Verlässlichkeit ist essenziell

Die von der Politik gesetzten Klimaziele sind ambitioniert und ehrgeizig. Der ZIA bekennt sich als Spitzenverband der Immobilienwirtschaft zum Pariser Klimaschutzabkommen und unterstützt die Bundesregierung bei der Erreichung der deutschen Klimaschutzziele – und das schon seit mehreren Jahren.

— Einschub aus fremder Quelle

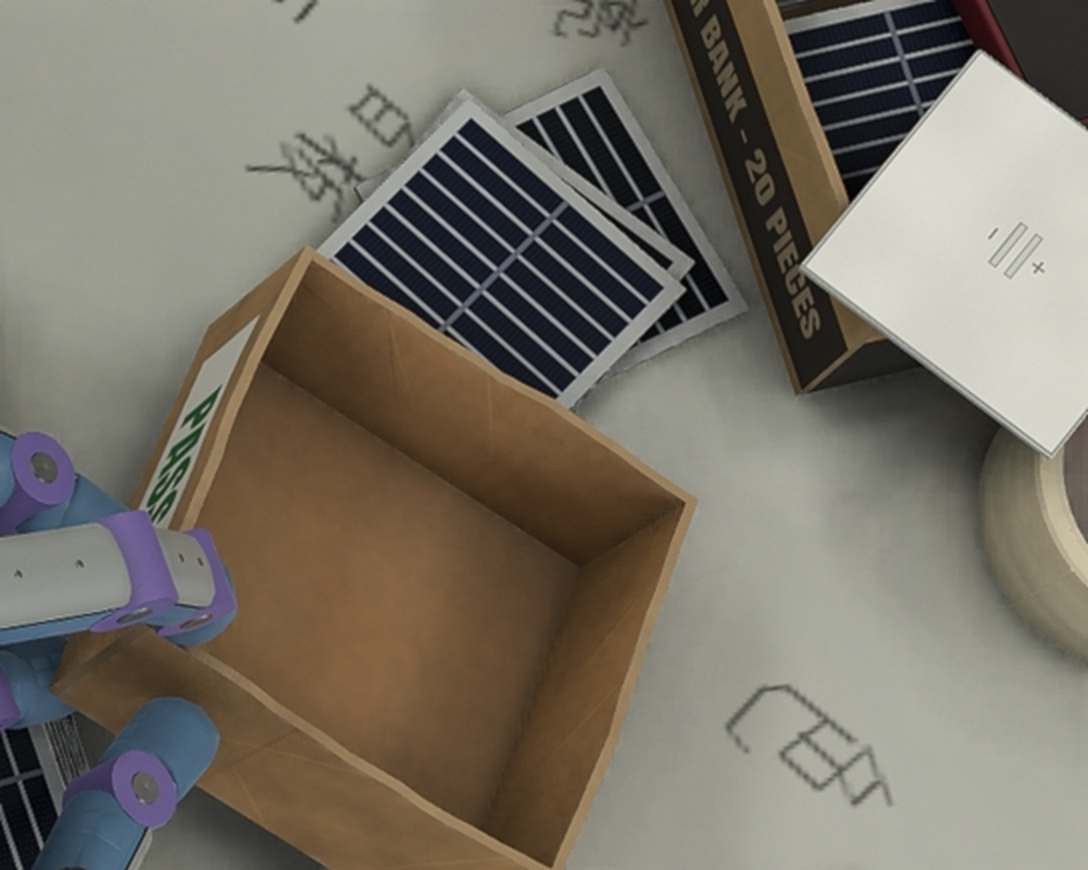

Vor einigen Wochen hatte das Bundesministerium für Wirtschaft und Klimaschutz (BMWK) allerdings verkündet, die Fördergelder für EH55 und EH40 zu stoppen. Diese sehr kurzfristige Entscheidung hat für viel Unruhe und Verärgerung in der Branche gesorgt, vor allem aber auch zu einer großen Verunsicherung bei den Unternehmen des Wohnungsbaus geführt. Betroffen waren viele mittelständische Unternehmen, die sich in ihren Kalkulationen auf die Fördermittel verlassen haben.

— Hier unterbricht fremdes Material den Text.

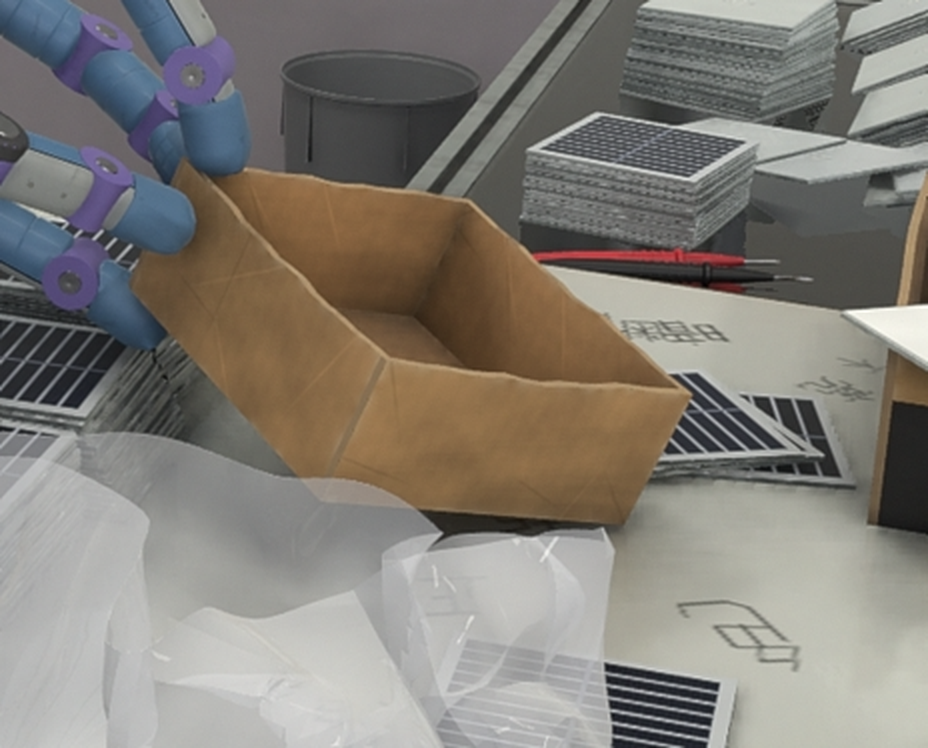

Es war daher ein wichtiges Zeichen, dass wenigstens die bereits gestellten Anträge weiterbearbeitet werden. Gleichzeitig ist dies Ausdruck dessen, dass sich Protest und Gespräche auszahlen. Zumindest ist die Entscheidung ehrlich und lösungsorientiert. Die hierzu geführten politischen Gespräche zwischen dem ZIA und verschiedenen politischen Ebenen in den Ministerien haben sich also gelohnt.

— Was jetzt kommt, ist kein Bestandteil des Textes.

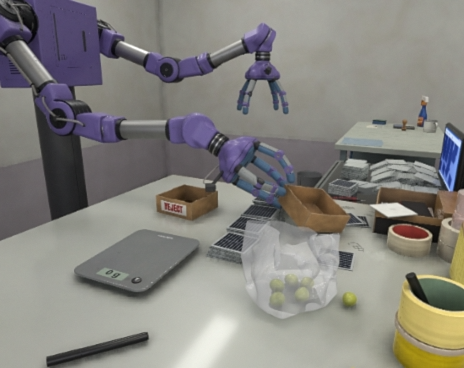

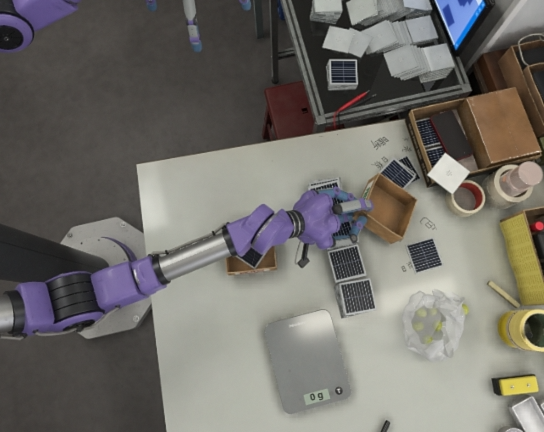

Aber: Um das Ziel von 400.000 neuen Wohnungen pro Jahr zu erreichen, muss es aber darum gehen, ein langfristig ausgerichtetes Förderprogramm aufzusetzen. Für den Wohnungsbau sind verlässliche und planbare Rahmenbedingungen essenziell. Nur so kann ein Vertrauensschaden bei der Wohnungswirtschaft verhindert werden, die mit einem Vorlauf von oft bis zu zwei Jahren pro Projekt und vor einem Förderantrag hohe Entwicklungskosten investiert hat. Neue Standards dürfen aber auch nicht zu einem übertriebenen Materialeinsatz und höheren Kosten führen. Gebäude immer stärker zu dämmen, treibt die Kosten nach oben und nutzt dem Klima wenig. Innovative und technologieoffene Konzepte müssen berücksichtigt und nicht nur eine einzelne Technologie gefördert werden.

Es ist völlig klar, dass die Bundesregierung ihre klimapolitischen Ambitionen nur mit einer vernünftig ausgestatteten Förderkulisse erreichen kann, gerade im Wohnungsbau. Eine Mittelausstattung von mindestens 20 Milliarden Euro pro Jahr bis 2025 erscheint dabei angemessen, um der umfassenden Nachfrage und der Bedeutung des Themas Klimaschutz langfristig gerecht zu werden.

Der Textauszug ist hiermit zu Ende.